Agartala, March 7 : The strained ties between the ruling BJP and its ally IPFT further deteriorated on Sunday after the junior partner unilaterally announced its candidates for the April 4 elections to the Tripura Tribal Areas Autonomous District Council (TTAADC), which is considered as a mini-state Assembly in terms of political significance.
The BJP, soon after the Indigenous People’s Front of Tripura’s (IPFT) announcement of the candidates’ list, accused the tribal party of violating the “Joot Dharma” (coalition principles). However, both BJP and IPFT leaders said that their “alliance is still active and alive”.
IPFT President Narendra Chandra Debbarma and General Secretary Mevar Kumar Jamatia accompanied by other senior leaders on Sunday night announced the names of candidates for 18 of the 28 elective seats of TTAADC, which has a jurisdiction of over two-thirds of Tripura’s 10,491 sq km area and is home to over 12,16,000 people, 90 per cent of which are tribals.
“We are yet to announce the names of 10 candidates. If the BJP or any other parties want to contest the TTAADC polls in alliance with the IPFT, we can share the 10 seats with them, otherwise we would put up candidates in these 10 seats,” Debbarma told the media.
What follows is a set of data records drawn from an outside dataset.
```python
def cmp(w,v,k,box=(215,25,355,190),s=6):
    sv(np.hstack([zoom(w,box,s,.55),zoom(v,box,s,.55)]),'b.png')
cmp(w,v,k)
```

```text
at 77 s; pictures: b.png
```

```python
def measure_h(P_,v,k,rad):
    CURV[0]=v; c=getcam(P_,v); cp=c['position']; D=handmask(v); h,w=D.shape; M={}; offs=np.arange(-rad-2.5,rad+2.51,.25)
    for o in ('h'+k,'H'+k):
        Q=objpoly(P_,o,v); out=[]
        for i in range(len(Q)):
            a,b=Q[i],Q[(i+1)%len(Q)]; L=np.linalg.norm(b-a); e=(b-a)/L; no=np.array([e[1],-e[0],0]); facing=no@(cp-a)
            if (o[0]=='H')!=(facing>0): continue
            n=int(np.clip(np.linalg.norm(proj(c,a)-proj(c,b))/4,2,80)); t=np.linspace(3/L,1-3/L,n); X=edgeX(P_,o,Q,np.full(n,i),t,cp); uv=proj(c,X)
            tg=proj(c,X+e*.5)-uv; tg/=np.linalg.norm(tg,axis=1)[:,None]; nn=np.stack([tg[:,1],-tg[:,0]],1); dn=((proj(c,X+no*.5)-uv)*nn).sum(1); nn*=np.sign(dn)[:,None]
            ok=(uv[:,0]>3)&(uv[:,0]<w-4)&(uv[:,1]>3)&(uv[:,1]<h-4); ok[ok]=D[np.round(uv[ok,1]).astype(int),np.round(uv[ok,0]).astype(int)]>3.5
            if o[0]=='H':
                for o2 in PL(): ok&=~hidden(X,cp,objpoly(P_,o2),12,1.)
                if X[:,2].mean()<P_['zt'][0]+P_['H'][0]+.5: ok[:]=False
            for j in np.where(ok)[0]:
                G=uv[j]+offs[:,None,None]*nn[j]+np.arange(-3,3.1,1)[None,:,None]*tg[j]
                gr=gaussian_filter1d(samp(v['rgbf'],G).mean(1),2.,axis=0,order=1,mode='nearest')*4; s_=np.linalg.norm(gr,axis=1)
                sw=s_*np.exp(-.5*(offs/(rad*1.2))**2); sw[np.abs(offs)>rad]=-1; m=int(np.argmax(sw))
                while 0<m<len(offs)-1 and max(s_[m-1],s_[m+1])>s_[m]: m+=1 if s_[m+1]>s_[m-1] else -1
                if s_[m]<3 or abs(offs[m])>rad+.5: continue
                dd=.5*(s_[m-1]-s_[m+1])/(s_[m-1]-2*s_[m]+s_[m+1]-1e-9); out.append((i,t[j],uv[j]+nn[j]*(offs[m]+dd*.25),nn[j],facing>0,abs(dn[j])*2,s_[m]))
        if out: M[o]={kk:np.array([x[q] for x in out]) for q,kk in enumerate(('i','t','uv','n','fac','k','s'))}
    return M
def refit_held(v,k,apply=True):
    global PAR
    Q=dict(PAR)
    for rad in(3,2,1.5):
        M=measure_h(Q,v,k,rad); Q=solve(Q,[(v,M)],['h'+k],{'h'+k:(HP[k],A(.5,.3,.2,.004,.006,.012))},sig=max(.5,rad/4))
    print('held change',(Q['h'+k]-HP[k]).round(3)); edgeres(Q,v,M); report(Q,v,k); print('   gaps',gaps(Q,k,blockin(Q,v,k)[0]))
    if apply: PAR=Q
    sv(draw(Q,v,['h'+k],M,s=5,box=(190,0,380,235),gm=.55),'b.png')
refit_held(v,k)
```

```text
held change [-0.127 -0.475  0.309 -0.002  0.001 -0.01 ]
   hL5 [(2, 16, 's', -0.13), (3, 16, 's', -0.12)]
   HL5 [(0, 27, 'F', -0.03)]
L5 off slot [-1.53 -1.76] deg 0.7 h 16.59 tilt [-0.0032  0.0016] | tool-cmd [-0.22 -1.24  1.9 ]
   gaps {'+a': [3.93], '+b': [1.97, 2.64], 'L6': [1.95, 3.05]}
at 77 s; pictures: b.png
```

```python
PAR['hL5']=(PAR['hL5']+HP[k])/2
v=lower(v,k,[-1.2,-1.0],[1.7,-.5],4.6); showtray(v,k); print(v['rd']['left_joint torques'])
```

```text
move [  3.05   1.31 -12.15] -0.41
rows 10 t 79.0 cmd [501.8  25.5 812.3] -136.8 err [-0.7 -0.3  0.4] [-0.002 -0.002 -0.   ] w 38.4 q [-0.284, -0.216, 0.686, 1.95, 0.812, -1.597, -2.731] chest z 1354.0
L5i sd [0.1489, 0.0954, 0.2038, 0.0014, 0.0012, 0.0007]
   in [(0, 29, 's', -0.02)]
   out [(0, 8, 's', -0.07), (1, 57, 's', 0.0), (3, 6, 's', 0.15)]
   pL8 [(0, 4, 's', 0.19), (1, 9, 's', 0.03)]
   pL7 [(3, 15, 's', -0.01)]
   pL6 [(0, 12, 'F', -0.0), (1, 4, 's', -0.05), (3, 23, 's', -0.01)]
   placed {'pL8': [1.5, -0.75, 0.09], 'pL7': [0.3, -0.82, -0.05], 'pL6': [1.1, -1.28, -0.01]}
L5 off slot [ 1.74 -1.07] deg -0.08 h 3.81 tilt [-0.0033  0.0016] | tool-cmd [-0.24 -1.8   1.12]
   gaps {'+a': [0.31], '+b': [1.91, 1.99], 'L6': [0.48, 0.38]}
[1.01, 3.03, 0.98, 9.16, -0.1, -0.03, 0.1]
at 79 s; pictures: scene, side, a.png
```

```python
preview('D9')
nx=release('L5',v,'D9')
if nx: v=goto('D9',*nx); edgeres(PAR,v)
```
Debbarma and Jamatia are ministers in the BJP-led Council of Ministers headed by Chief Minister Biplab Kumar Deb. The IPFT President said that despite their repeated appeal, the BJP leadership in Tripura and at the Centre did not yet discuss the seat sharing pattern and ratio in the upcoming polls to the TTAADC, which was constituted under the Sixth Schedule of the Constitution in June 1985 to promote the socio-economic and traditional culture of the tribals, who constitute one third of Tripura’s four million population.
“After getting no response from the state leadership, delegations led by our party’s General Secretary and Forest Minister Mevar Kumar Jamatia went to Delhi three times and urged the BJP’s central leaders including the party’s President J.P. Nadda to finalise the seat sharing for the TTAADC polls,” the veteran tribal leader said.